The Bush and Obama administrations also put the heat on reporters with subpoenas in that same leak case we discussed earlier in the show. A special prosecutor had New York Times Reporter Judith Miller jailed for refusing to testify, rejecting the arguments she had a journalistic right to withhold information about a crime allegedly committed via a conversation with her, an argument pressed as well by the Times lawyer at the time again Floyd Abrams. Now, if Jeff Sessions makes good on his threats today, he`ll be following the mixed history and these past administrations and he`ll surely be challenged by many first amendment advocates in court.

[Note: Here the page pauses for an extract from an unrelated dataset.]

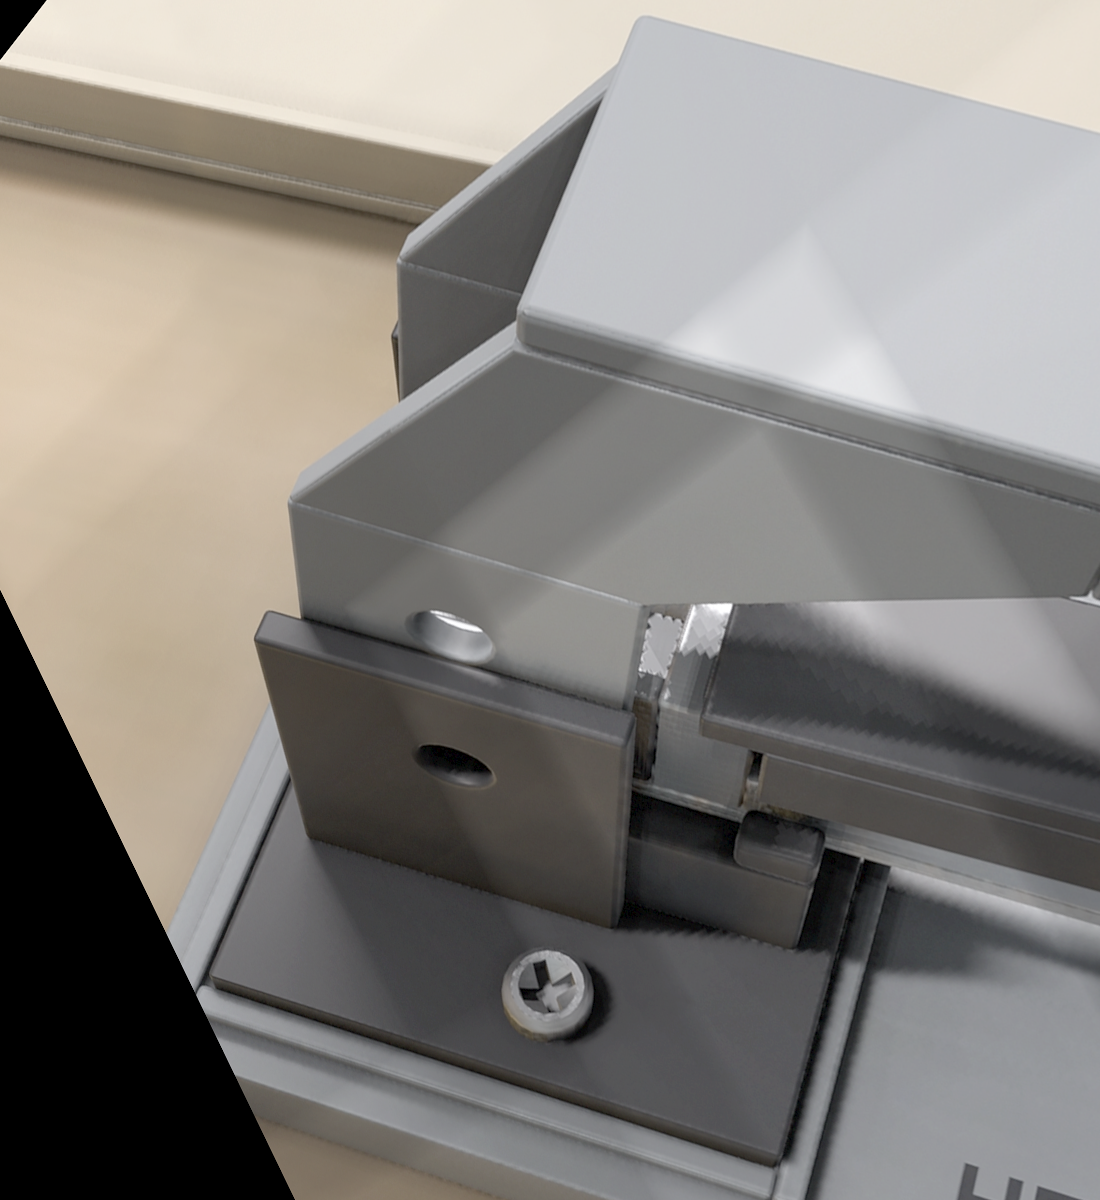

Joining me now is that lawyer at the center of so many of these historic battles, Floyd Abrams a First Amendment Attorney, Supreme Court Litigator, Author of a new book The Soul of the First Amendment and we`re doing a full disclosures today, also my old boss from where I practice law before joining MSNBC. An honor to have you here.

FLOYD ABRAMS, CONSTITUTIONAL LAWYER: Hello Ari, nice to see you again.

MELBER: You look at Jeff Sessions` announcement today and particularly, he wants to make it potentially easier to do subpoenas to reporters. What does that mean and is that fairs amendment problem?

ABRAMS: Well, it`s certainly a first amendment problem. What it means is that they`re probably will be more subpoenas directed at journalists with all the -- at least all the problems that Jill referred to in your last segment, time, expense, preoccupation and the like but maybe worse. I mean, the law is not great from a first amendment perspective and protecting confidential sources of journalist. There are some good case law but there some really bad case law. And we don`t have a federal shield law in America so there`s no statute protecting so it could get very, very dangerous.

MELBER: When you hear the President and many people also on the left saying the leaks of these private presidential calls are terrible and interfere with any President`s ability to conduct foreign policy, do they have a point or is there a first amendment argument for those leaks?

ABRAMS: They have a point that presidents understandably like to be able to speak candidly and privately but there`s a significant first amendment value on the other side and that is the public was informed yesterday about really important stuff. I mean, here`s the President talking to the President of Mexico, the Prime Minister of Australia, and saying things which are against he`s interest but are very important, things indicating he doesn`t really expect Mexico to pay for the wall for example. All he wants is for the Prime Minister not to talk about it. And you know, that sort of things is highly news worthy, serves a genuine first amendment purpose and the public would know less. So I -- you know --

MELBER: Is the purpose to make the President look bad or is there a Democratic or civic quality to this?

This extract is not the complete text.